I just added Graham Poll's awesome +YouTube playlist (http://goo.gl/UZ1Ws) to my "reading" list for my Game Theory course that I'm teaching on Monday and thought that I should also include the humble videos related to Game Theory that I have on my channel:
I also thought I could get away with making a blog post about this. The playlist above has them in 'last in first out' order but here they are in the order that I made them:
1. "An introduction to mixed strategies using Sage math's interact page."
A video that looks at the 'battle of the sexes' game and also shows of a +Sage Mathematical Software System interact.
2. "Selfish Behaviour in Queueing Systems"
A video close to my research interests which look at the intersection of Game Theory and Queueing Theory.
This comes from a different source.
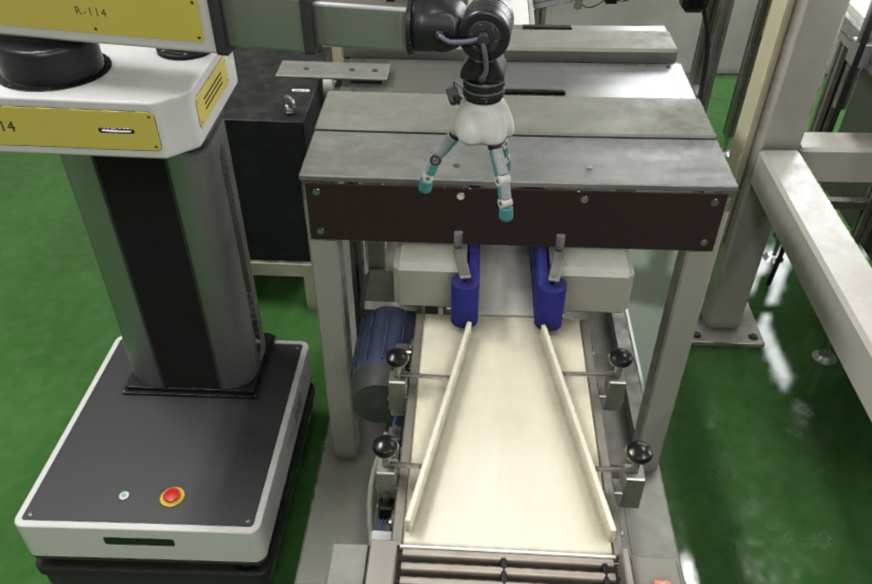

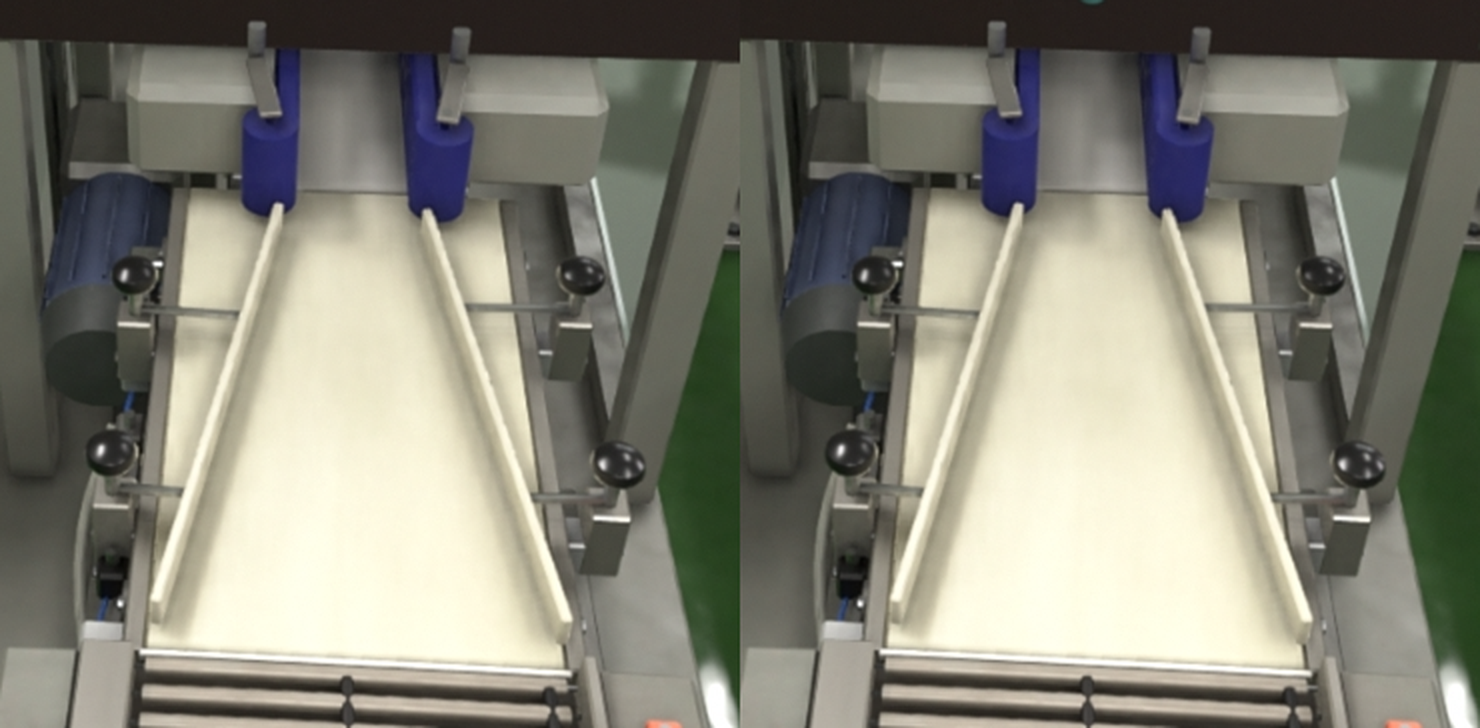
This video is actually voiced by +Jason Young who was doing his first research internship at the time with me and will be starting his PhD at the beginning of the 2014/2015 academic year.
3. "Pigou's Example"
A video describing a type of Game called a 'routing game'. Pigou's example is a particular game that shows the damaging effect of selfish (rational) behaviour in a congestion affected system. This video also comes with a bit of +Sage Mathematical Software System code.
4. "Calculating a Tax Fare using the Shapley Value"
This is one of my most popular videos despite the error that +Brandon Hurr pointed out at 3:51. It describes a basic aspect of Cooperative Game Theory and uses the familiar example of needing to share a taxi fare as an illustration.
5. "Using agent based modelling to identify emergent behaviour in game theory"
This video shows off some Python code that I've put online that allows the creation of a population of players/agents that play any given normal form game. There are some neat animations showing the players choosing different strategies as they go.
6. "OR in Schools - Game Theory activity"
This isn't actually a video of mine. It is on +LearnAboutOR 's channel but it's a 1hr video of one of the outreach events I do which gets kids/students using Game Theory.
7. "Selfish behaviour in a single server queue"
I built a simulation of a queue (Python code here) with a graphical representation (so you see dots going across the screen). This video simply shows what it can do but also shows how selfish behaviour can have a damaging effect in queues.
I'm going to be putting together (fingers crossed: time is short) a bunch more over the coming term.